Сяо Цяо и без того прекрасно представляла себе, какими «неподобающими» сценами обернётся их совместная поездка. Нет уж, увольте.
Но Вэй Шао смотрел на неё с такой искренностью:
— Если это для Маньмань — немного потерпеть не страшно.
И на том всё было радостно решено.
Большая повозка уже стояла у ворот.
Чуньнян, конечно, была понятливой служанкой и села вместе с другими служанками во вторую повозку.
Сяо Цяо забралась внутрь первой, устроилась и сквозь окошко с занавеской наблюдала, как Вэй Шао неподалёку прощается с Ли Чуном, Чжан Цзянем, Вэй Ляном и остальными.
Гунсун Ян выехал в Синьду заранее, а Ли Чун, Чжан Цзянь, Вэй Лян и другие пока оставались здесь.
Сяо Цяо подождала немного — и вот, наконец, Вэй Шао обернулся и забрался в повозку.
— Долго ждала? — спросил он, проскальзывая внутрь.
Сяо Цяо кивнула:
— Угу.
Вэй Шао улыбнулся, устроился рядом и тут же обнял её за плечи. Затем скомандовал трогаться.
Под громкие прощальные крики его подчинённых повозка тронулась с места, увозя Сяо Цяо прочь из города, где она прожила больше полугода.

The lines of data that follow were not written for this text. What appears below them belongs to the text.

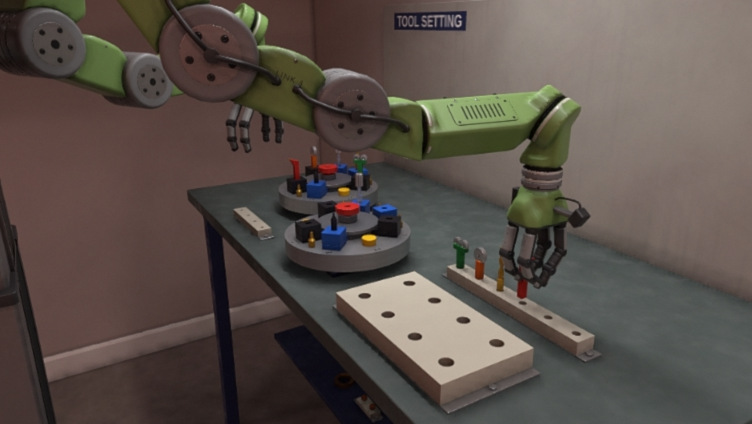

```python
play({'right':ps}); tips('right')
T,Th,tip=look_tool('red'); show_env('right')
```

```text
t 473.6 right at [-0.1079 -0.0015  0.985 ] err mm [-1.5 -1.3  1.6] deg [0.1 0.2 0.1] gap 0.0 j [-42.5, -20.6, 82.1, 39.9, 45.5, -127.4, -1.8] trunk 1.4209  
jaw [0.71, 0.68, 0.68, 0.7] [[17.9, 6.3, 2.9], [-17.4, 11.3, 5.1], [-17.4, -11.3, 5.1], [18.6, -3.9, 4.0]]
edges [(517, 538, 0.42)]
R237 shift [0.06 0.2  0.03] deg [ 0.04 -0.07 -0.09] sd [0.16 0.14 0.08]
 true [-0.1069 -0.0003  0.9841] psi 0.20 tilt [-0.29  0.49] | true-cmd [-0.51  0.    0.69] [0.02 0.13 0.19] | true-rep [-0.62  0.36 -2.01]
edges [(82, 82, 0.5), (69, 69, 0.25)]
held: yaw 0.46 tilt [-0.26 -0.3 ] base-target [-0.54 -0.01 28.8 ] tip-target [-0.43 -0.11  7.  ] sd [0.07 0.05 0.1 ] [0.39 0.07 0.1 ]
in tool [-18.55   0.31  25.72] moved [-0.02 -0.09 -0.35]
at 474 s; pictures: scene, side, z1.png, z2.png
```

Все, что некогда произошло в этом месте, казалось, наконец подошло к концу.
Вдова левого гуна Фенъи госпожа Су со слезами написала кровью признание своей вины. Прошлой ночью она спешно покинула Цзиньян и отправилась обратно в Чжуншань.
Повозка проехала восточные ворота и постепенно оставила город позади. Сяо Цяо, прислонившись к плечу Вэй Шао, даже не оглянулась.
Она всегда была человеком, который умеет принимать перемены.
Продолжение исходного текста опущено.